A borg. My ship home had been invaded by a borg.
Borgs, common parlance for cyborgs, were even more illegal than my gun. Monstrous creatures consisting of a human brain and a robotic body, they were forbidden in every human world, even though it was rumored that the Qan Empire had long since borged all its subjects and only created new brains when the old ones wore out.
The main reason for borgs being forbidden was humanitarian.
Few borgs were created with voluntary acquiescence of the brain donor. Most people whose brains were used for that purpose had been kidnapped, killed, their brains taken by force.
And most of them didn’t survive the process. Their brain just didn’t find its way to the neuro-mechanical linkages of the borg body. They never recovered consciousness.
Those were the lucky ones.
Most of those who survived, just couldn’t communicate or move the body, were forever entombed in the mechanical creature. Their makers usually disposed of the brain then, to make way for a new one.

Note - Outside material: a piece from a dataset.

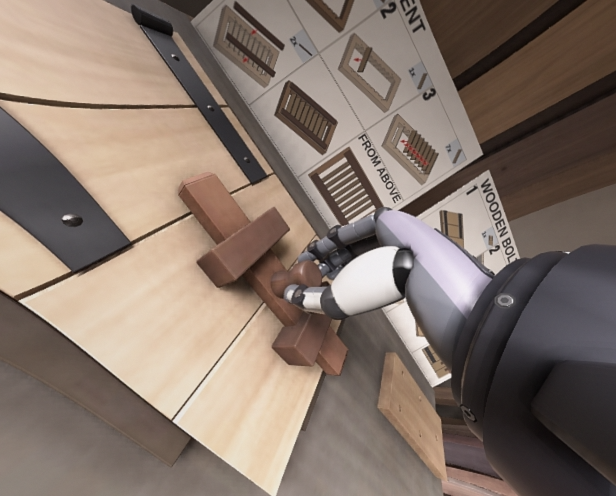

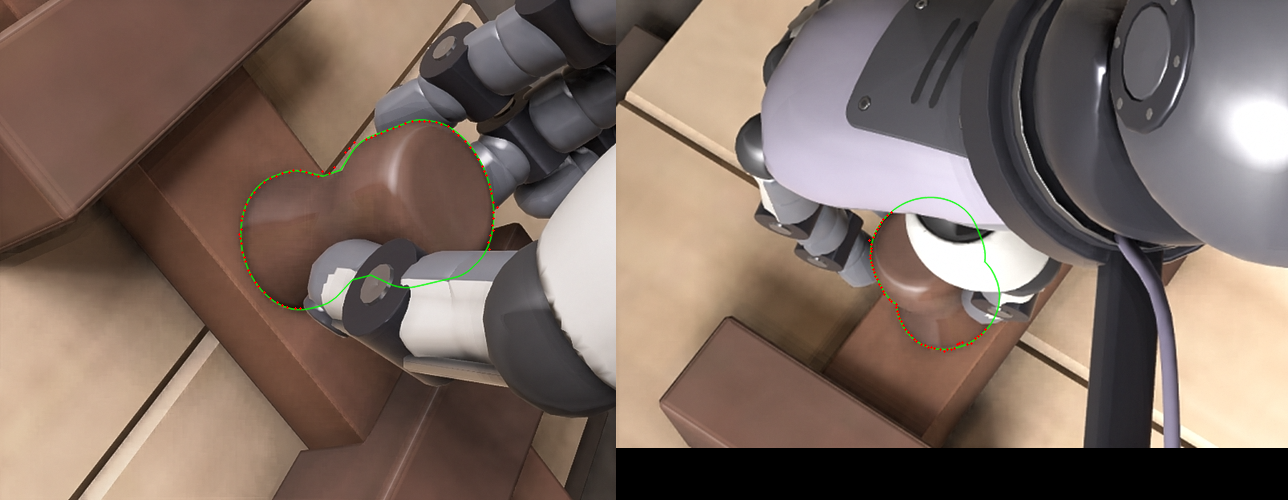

Of the twenty percent or so that made it and learned to move and communicate, most were hopelessly insane. Maybe five percent adapted enough to their circumstances to be able to function.
Those five percent made the process worth it to those who needed borgs badly enough to flout the laws. Because there were planets too inhospitable to humans to be mined, occupations too difficult for humans to accomplish. And those who made money for such things simply didn’t care.

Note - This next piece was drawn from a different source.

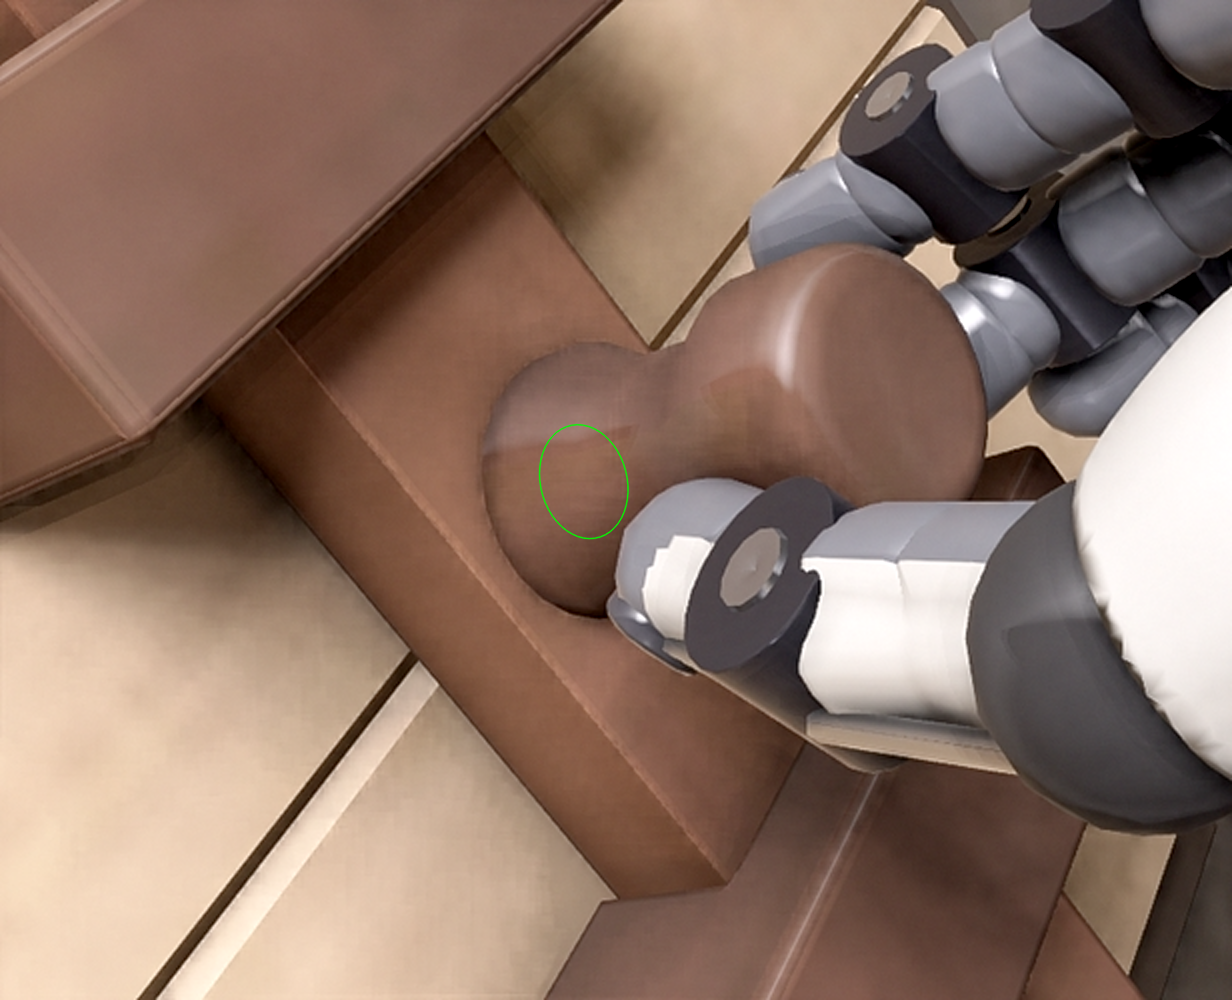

Which was why the laws – including the one that said anyone finding a borg and not destroying it was an accomplice to borging, and to be executed – had no teeth. Because sufficiently insistent demand will get supply, not matter how difficult it is to arrange. Joe had said a vast network of shadowy corporations and governments pretended to see nothing while borging went on. All the law could do was keep it small scale.

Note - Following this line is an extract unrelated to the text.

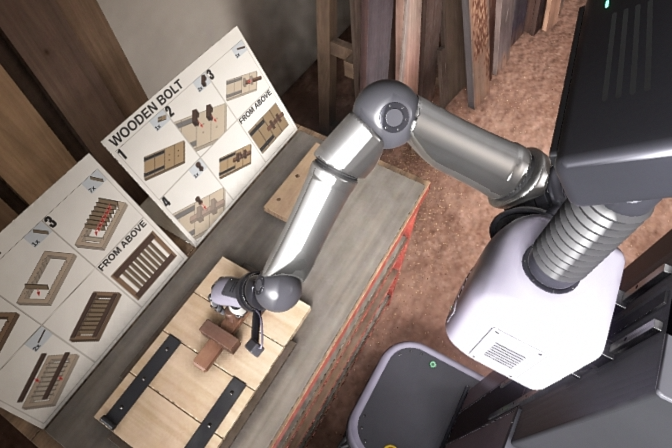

And now you’re asking, given all this, why didn’t I fry the creature as soon as it came in the front hall? The zapper could do it. It was part of the reason Joe had picked it. It would cook the brain inside that glassteel carapace, before it could harm me?
I wanted to. I was going to. I pointed my zapper at it.
And it said, its voice infused with extreme relief, “Stella, there are you are!”
I swallowed hard, before I could find my voice, and my finger didn’t seem to obey me when I told it to push the zapper trigger. There was something very familiar to the accent and the way the words were said, if not to the voice. I couldn’t have shot, right then, to save my life. Instead, my own voice sounded raspy and odd as I asked, “Who are you?”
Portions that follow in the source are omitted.